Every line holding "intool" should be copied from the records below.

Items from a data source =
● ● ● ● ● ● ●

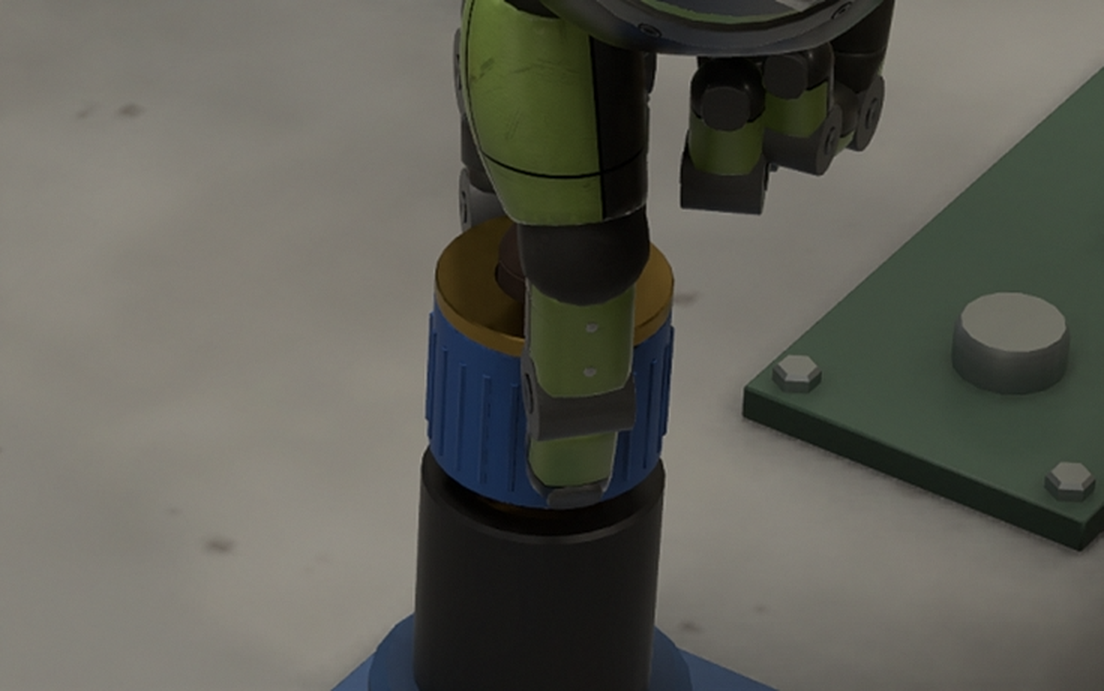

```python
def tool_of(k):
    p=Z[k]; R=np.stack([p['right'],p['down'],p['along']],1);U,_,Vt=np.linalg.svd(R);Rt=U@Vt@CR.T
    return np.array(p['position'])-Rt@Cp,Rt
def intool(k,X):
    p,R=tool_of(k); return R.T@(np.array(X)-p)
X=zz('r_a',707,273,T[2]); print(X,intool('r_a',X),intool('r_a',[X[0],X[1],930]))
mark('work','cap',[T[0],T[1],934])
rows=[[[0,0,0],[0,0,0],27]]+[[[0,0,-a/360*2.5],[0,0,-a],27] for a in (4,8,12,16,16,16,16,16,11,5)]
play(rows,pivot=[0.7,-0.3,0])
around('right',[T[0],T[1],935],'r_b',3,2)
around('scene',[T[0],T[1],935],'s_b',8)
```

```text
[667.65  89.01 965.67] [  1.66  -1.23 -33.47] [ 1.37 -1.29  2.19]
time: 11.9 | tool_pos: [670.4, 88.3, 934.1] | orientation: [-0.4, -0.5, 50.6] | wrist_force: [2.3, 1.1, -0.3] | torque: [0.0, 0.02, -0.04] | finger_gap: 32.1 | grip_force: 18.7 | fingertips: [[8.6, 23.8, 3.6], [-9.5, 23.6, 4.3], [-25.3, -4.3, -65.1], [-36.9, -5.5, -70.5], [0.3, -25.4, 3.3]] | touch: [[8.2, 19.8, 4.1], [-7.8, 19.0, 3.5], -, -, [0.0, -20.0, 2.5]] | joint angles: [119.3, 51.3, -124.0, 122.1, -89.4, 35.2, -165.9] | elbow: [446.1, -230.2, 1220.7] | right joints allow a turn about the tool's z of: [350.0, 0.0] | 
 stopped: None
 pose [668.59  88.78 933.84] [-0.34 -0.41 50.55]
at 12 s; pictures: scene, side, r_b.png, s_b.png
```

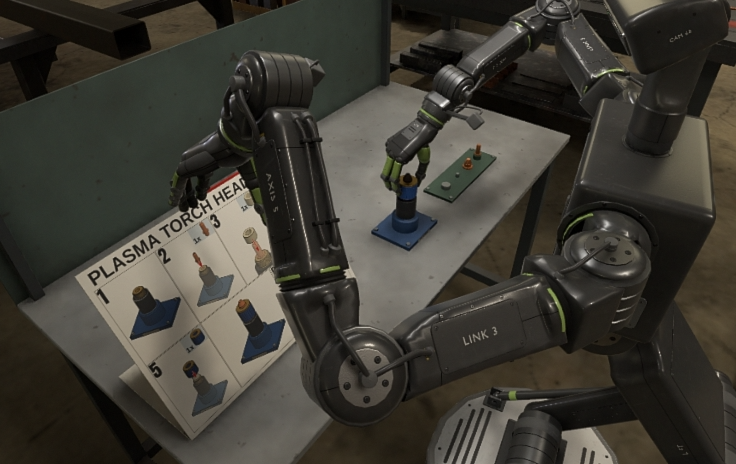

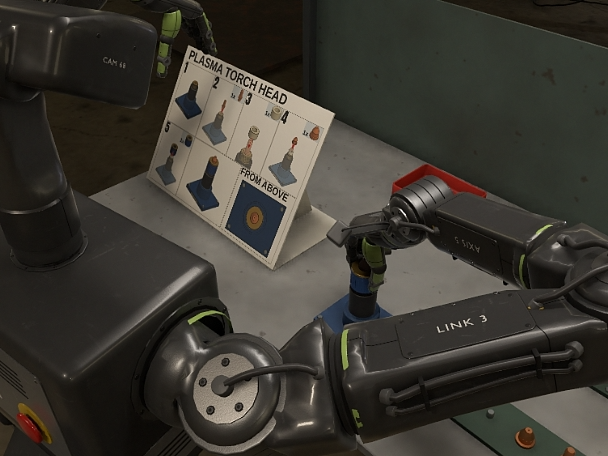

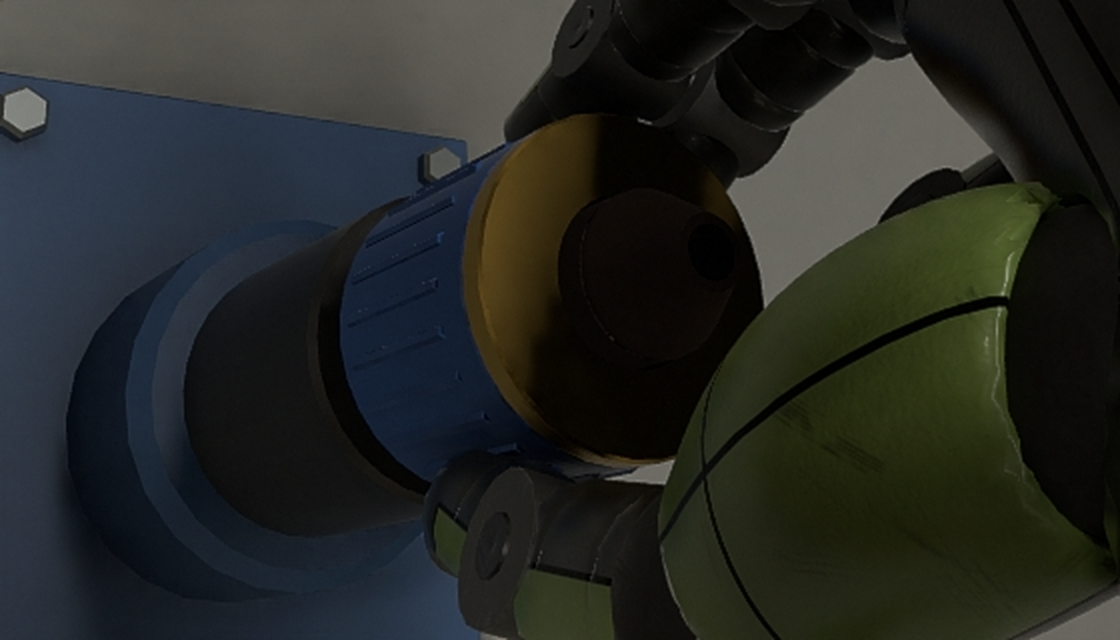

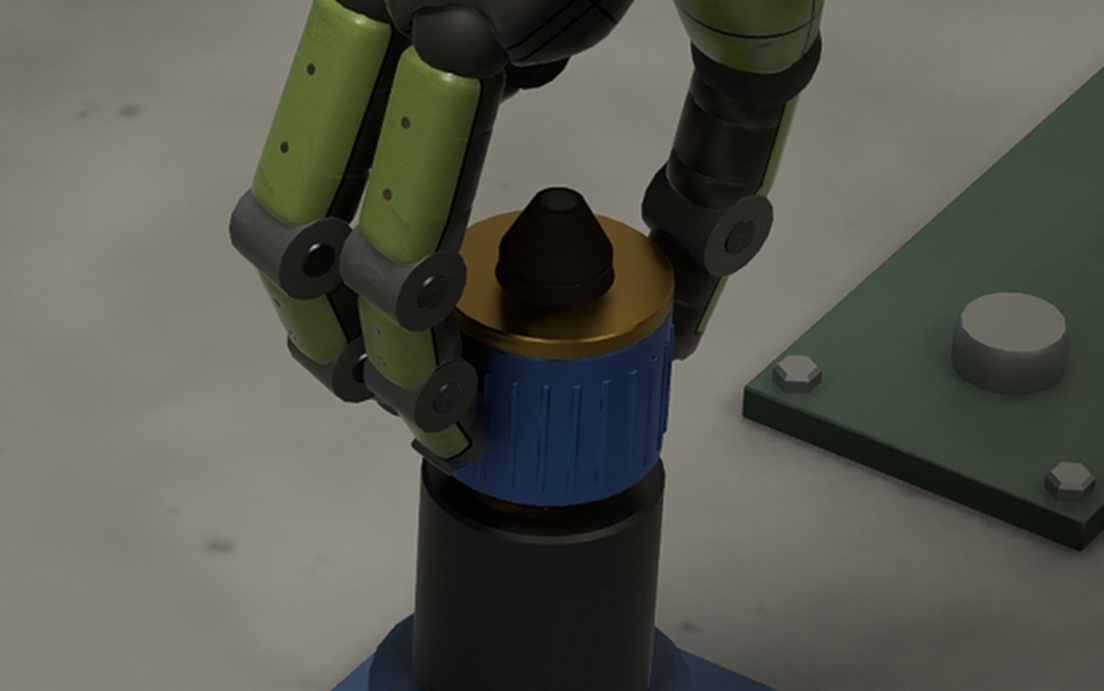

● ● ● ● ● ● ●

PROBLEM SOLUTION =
def intool(k,X):
X=zz('r_a',707,273,T[2]); print(X,intool('r_a',X),intool('r_a',[X[0],X[1],930]))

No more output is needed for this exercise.